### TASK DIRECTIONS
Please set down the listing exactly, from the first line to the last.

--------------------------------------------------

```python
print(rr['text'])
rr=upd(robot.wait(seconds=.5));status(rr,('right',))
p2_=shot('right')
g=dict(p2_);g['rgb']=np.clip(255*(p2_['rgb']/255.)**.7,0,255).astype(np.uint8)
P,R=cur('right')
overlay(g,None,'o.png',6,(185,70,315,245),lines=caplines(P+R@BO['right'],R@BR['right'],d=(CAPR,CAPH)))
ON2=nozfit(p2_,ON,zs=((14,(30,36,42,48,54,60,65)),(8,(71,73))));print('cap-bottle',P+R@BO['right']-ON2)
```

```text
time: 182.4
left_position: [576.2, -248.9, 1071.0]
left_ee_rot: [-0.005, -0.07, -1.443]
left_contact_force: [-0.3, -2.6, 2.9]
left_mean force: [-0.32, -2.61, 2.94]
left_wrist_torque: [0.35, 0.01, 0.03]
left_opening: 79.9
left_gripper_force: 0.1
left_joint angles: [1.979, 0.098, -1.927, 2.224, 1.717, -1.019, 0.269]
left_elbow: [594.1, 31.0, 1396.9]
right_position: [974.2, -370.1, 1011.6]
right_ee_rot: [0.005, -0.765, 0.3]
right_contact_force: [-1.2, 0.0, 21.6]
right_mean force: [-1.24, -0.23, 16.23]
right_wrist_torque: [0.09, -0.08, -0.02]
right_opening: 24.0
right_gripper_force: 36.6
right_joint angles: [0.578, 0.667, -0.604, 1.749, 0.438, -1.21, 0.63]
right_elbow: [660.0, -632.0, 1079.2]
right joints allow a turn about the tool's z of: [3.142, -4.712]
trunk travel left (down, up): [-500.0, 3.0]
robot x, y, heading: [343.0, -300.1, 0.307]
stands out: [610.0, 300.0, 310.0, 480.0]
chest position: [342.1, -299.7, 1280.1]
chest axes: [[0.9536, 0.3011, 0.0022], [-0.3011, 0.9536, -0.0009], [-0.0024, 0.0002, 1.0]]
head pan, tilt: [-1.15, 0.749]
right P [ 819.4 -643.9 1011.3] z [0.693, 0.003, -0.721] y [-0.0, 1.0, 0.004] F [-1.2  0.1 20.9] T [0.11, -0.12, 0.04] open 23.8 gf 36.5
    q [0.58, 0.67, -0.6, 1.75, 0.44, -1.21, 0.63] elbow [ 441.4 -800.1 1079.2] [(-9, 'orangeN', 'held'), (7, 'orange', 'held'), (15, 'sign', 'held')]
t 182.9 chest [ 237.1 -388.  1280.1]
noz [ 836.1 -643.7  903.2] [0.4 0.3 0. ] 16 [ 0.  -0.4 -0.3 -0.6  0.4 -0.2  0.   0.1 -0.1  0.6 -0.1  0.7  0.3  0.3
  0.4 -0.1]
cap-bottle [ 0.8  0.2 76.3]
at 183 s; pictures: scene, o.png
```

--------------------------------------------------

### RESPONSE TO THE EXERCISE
```python
print(rr['text'])
rr=upd(robot.wait(seconds=.5));status(rr,('right',))
p2_=shot('right')
g=dict(p2_);g['rgb']=np.clip(255*(p2_['rgb']/255.)**.7,0,255).astype(np.uint8)
P,R=cur('right')
overlay(g,None,'o.png',6,(185,70,315,245),lines=caplines(P+R@BO['right'],R@BR['right'],d=(CAPR,CAPH)))
ON2=nozfit(p2_,ON,zs=((14,(30,36,42,48,54,60,65)),(8,(71,73))));print('cap-bottle',P+R@BO['right']-ON2)
```

```text
time: 182.4
left_position: [576.2, -248.9, 1071.0]
left_ee_rot: [-0.005, -0.07, -1.443]
left_contact_force: [-0.3, -2.6, 2.9]
left_mean force: [-0.32, -2.61, 2.94]
left_wrist_torque: [0.35, 0.01, 0.03]
left_opening: 79.9
left_gripper_force: 0.1
left_joint angles: [1.979, 0.098, -1.927, 2.224, 1.717, -1.019, 0.269]
left_elbow: [594.1, 31.0, 1396.9]
right_position: [974.2, -370.1, 1011.6]
right_ee_rot: [0.005, -0.765, 0.3]
right_contact_force: [-1.2, 0.0, 21.6]
right_mean force: [-1.24, -0.23, 16.23]
right_wrist_torque: [0.09, -0.08, -0.02]
right_opening: 24.0
right_gripper_force: 36.6
right_joint angles: [0.578, 0.667, -0.604, 1.749, 0.438, -1.21, 0.63]
right_elbow: [660.0, -632.0, 1079.2]
right joints allow a turn about the tool's z of: [3.142, -4.712]
trunk travel left (down, up): [-500.0, 3.0]
robot x, y, heading: [343.0, -300.1, 0.307]
stands out: [610.0, 300.0, 310.0, 480.0]
chest position: [342.1, -299.7, 1280.1]
chest axes: [[0.9536, 0.3011, 0.0022], [-0.3011, 0.9536, -0.0009], [-0.0024, 0.0002, 1.0]]
head pan, tilt: [-1.15, 0.749]
right P [ 819.4 -643.9 1011.3] z [0.693, 0.003, -0.721] y [-0.0, 1.0, 0.004] F [-1.2  0.1 20.9] T [0.11, -0.12, 0.04] open 23.8 gf 36.5
    q [0.58, 0.67, -0.6, 1.75, 0.44, -1.21, 0.63] elbow [ 441.4 -800.1 1079.2] [(-9, 'orangeN', 'held'), (7, 'orange', 'held'), (15, 'sign', 'held')]
t 182.9 chest [ 237.1 -388.  1280.1]
noz [ 836.1 -643.7  903.2] [0.4 0.3 0. ] 16 [ 0.  -0.4 -0.3 -0.6  0.4 -0.2  0.   0.1 -0.1  0.6 -0.1  0.7  0.3  0.3
  0.4 -0.1]
cap-bottle [ 0.8  0.2 76.3]
at 183 s; pictures: scene, o.png
```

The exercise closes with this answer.